Diarrhoeal disease remains a leading cause of mortality worldwide. Most deaths are in young children in developing countries. In industrialised nations, viral gastroenteritis is one of the most common illnesses in all age groups and a major cause of morbidity. In the UK, around 20% of the UK population will have an infectious intestinal disease each year, and of those that present to primary care most will have a viral infection.[2]

Norovirus, sapovirus, and rotavirus are, in order of frequency, the most commonly identified viral pathogens responsible for gastroenteritis.[3] Rotaviruses are most common in children (in countries without rotavirus vaccination programmes); noroviruses affect all ages.[4] 

For information on the diagnosis and management of viral gastroenteritis in children, see our topic Viral gastroenteritis in children.

Norovirus infection can occur year-round, but is most common in winter.

Risk factors

Several foodborne or waterborne outbreaks of viral gastroenteritis occur every year. Noroviruses are the most common agents isolated from contaminated food or water sources.

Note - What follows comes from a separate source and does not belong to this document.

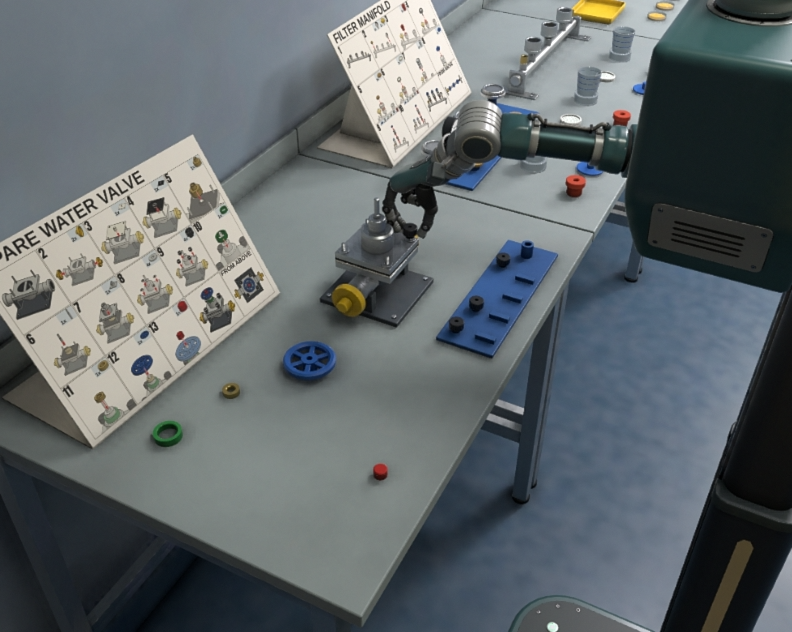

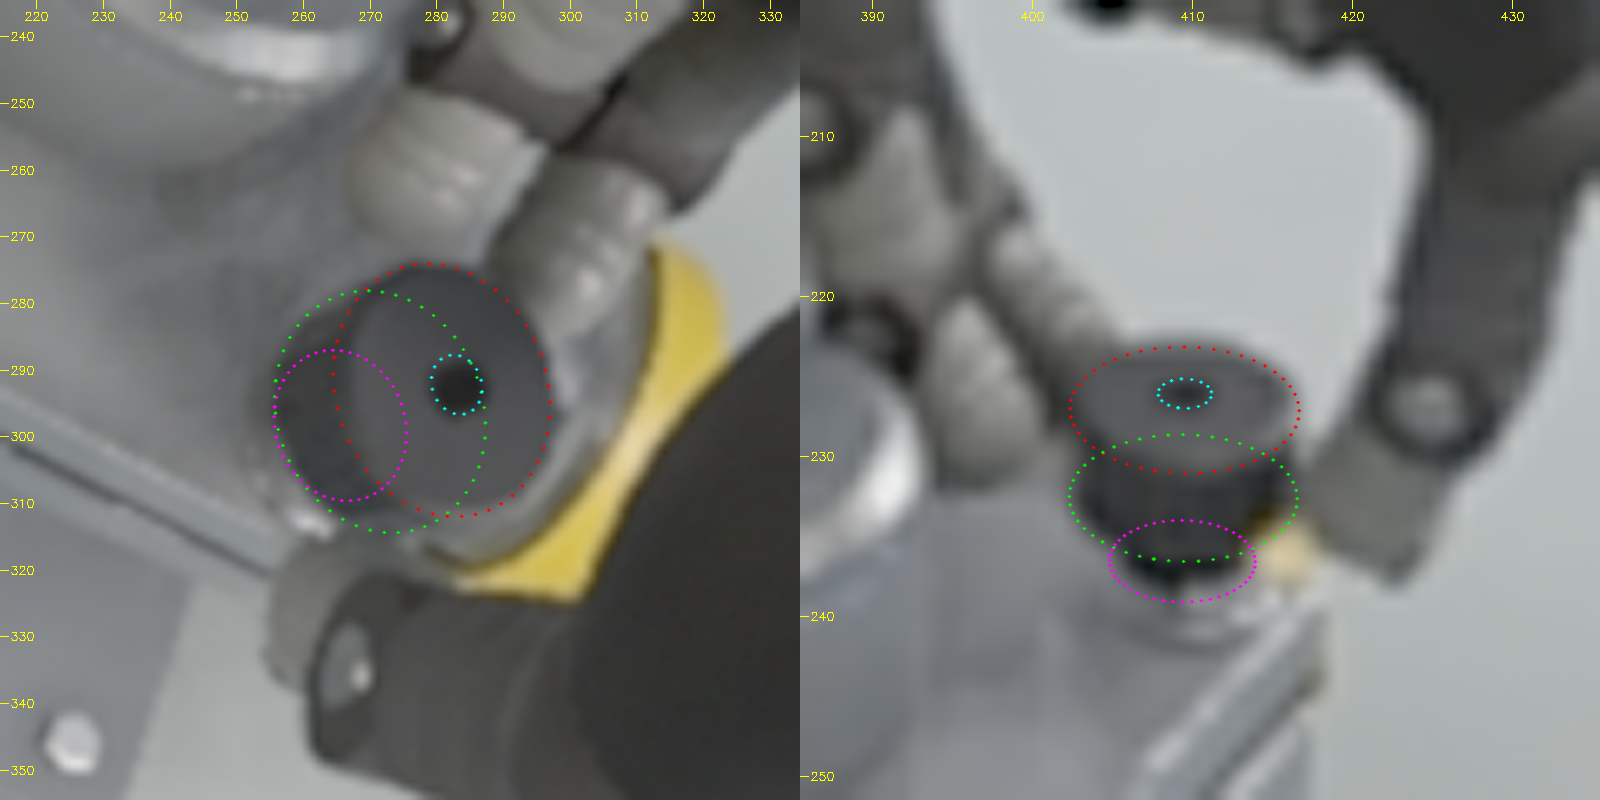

Cases tend to cluster, and airborne transmission can occur with noroviruses and coronaviruses. Outbreaks on cruise ships and in daycare centres are thought to be due to close contact.

Most of the viruses are spread by the faecal-oral route from person to person.[10]

Severe dehydrating diarrhoea occurs in very young children and very old adults.

Virtually every child in developing countries has had multiple episodes of viral gastroenteritis by age 5.

People infected with HIV tend to develop atypical and prolonged illness.

Organ transplant recipients tend to develop atypical and prolonged illness.

People who have multiple comorbidities are prone to serious complications and should be followed closely.